The excess (equal to number) number of electrons that must be placed on each of two small spheres spaced `3cm` apart with force of repulsion between the spheres of br `10^(-19)N` is

To solve the problem, we need to determine the number of excess electrons that must be placed on each of the two small spheres so that the force of repulsion between them is \(10^{-19} \, \text{N}\) when they are \(3 \, \text{cm}\) apart. ### Step-by-Step Solution: 1. **Identify the Given Values**: - Force of repulsion, \(F = 10^{-19} \, \text{N}\) - Distance between the spheres, \(r = 3 \, \text{cm} = 0.03 \, \text{m}\) - Charge of an electron, \(e = 1.6 \times 10^{-19} \, \text{C}\) 2. **Use Coulomb's Law**: According to Coulomb's law, the force \(F\) between two charges \(q\) separated by a distance \(r\) is given by: \[ F = k \frac{q_1 q_2}{r^2} \] where \(k\) is Coulomb's constant, approximately \(8.99 \times 10^9 \, \text{N m}^2/\text{C}^2\). 3. **Assume Charges on Each Sphere**: Let the charge on each sphere be \(q\).
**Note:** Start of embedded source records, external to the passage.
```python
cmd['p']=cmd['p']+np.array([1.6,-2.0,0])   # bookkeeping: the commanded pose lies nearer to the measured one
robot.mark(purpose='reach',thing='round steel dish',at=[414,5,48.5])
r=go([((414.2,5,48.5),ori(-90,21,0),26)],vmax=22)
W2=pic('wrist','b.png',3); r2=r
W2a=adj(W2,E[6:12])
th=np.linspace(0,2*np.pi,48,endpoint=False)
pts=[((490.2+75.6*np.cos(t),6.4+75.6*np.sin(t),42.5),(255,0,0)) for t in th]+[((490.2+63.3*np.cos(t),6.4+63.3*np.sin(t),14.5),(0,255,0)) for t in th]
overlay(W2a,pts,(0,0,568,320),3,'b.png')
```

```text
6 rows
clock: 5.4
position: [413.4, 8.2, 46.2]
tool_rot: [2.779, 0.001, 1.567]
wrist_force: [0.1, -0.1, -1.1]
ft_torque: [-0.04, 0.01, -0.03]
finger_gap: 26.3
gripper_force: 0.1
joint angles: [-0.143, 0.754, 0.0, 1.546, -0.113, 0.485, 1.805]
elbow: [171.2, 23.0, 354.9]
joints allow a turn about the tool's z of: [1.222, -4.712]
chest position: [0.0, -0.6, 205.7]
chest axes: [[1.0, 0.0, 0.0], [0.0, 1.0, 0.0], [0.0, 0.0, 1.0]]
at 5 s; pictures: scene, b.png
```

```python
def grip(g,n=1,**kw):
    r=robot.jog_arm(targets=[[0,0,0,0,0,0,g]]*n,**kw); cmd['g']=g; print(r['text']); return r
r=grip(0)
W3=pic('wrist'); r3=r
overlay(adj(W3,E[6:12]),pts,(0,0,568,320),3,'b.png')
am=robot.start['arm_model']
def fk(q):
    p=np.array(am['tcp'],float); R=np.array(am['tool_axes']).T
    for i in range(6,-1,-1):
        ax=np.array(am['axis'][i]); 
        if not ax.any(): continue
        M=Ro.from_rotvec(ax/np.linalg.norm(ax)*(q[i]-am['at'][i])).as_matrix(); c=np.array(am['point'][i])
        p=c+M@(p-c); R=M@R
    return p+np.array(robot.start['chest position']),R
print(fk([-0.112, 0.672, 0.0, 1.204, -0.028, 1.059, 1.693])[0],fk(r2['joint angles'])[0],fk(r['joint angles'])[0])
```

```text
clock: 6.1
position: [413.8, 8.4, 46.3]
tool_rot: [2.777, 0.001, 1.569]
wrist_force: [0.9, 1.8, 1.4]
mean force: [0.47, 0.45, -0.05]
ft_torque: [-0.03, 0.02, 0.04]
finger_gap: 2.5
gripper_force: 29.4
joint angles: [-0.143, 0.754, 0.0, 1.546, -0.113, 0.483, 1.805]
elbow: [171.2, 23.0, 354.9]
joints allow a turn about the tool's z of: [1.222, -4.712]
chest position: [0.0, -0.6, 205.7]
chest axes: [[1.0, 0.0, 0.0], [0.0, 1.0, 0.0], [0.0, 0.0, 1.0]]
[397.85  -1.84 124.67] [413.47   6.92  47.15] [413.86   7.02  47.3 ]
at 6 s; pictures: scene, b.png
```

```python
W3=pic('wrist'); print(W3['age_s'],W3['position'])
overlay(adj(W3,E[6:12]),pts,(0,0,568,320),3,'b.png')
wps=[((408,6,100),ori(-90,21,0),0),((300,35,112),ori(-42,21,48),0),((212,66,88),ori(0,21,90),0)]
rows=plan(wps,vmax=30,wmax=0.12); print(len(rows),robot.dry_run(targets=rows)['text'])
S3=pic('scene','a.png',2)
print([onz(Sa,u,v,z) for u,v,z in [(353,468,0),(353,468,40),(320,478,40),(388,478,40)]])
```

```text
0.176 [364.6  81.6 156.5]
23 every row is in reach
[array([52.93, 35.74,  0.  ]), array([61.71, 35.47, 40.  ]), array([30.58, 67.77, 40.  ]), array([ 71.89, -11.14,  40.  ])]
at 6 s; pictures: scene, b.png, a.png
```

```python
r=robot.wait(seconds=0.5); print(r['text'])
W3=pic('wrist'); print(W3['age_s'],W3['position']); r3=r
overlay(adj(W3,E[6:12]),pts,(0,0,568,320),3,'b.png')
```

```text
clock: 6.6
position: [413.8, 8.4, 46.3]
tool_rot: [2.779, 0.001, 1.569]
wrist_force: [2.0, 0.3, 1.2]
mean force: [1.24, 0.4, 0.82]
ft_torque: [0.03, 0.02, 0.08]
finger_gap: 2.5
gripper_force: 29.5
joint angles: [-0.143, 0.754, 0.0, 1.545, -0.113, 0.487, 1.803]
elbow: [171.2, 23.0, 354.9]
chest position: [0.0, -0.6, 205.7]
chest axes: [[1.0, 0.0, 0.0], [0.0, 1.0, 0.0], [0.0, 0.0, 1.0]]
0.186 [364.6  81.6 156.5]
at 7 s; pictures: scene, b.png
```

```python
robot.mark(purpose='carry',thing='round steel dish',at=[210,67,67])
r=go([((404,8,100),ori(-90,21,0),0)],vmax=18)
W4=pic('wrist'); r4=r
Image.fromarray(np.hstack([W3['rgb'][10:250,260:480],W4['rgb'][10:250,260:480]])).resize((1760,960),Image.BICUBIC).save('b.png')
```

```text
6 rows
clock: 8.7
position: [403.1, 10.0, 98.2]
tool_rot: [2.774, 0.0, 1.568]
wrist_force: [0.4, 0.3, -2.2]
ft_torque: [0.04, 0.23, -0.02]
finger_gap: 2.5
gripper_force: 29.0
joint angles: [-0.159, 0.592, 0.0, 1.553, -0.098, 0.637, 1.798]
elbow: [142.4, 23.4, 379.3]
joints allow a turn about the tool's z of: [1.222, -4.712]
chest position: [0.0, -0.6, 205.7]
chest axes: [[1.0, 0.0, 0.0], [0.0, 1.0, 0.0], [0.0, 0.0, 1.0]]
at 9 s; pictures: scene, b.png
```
Since both spheres have the same charge due to the excess electrons, we have: \[ q_1 = q_2 = q \] 4. **Substituting Values into Coulomb's Law**: The equation becomes: \[ F = k \frac{q^2}{r^2} \] Substituting the known values: \[ 10^{-19} = 8.99 \times 10^9 \frac{q^2}{(0.03)^2} \] 5. **Rearranging to Solve for \(q^2\)**: Rearranging gives: \[ q^2 = \frac{10^{-19} \cdot (0.03)^2}{8.99 \times 10^9} \] Calculate \( (0.03)^2 = 0.0009 \): \[ q^2 = \frac{10^{-19} \cdot 0.0009}{8.99 \times 10^9} \] \[ q^2 = \frac{9 \times 10^{-23}}{8.99 \times 10^9} \] \[ q^2 \approx 1.0 \times 10^{-32} \] 6. **Calculating \(q\)**: Taking the square root: \[ q \approx 10^{-16} \, \text{C} \] 7. **Finding the Number of Electrons \(n\)**: Since \(q = n \cdot e\), we can find \(n\): \[ n = \frac{q}{e} = \frac{10^{-16}}{1.6 \times 10^{-19}} \] \[ n \approx \frac{10^{-16}}{1.6 \times 10^{-19}} = 625 \] ### Final Answer: The number of excess electrons that must be placed on each sphere is \(625\).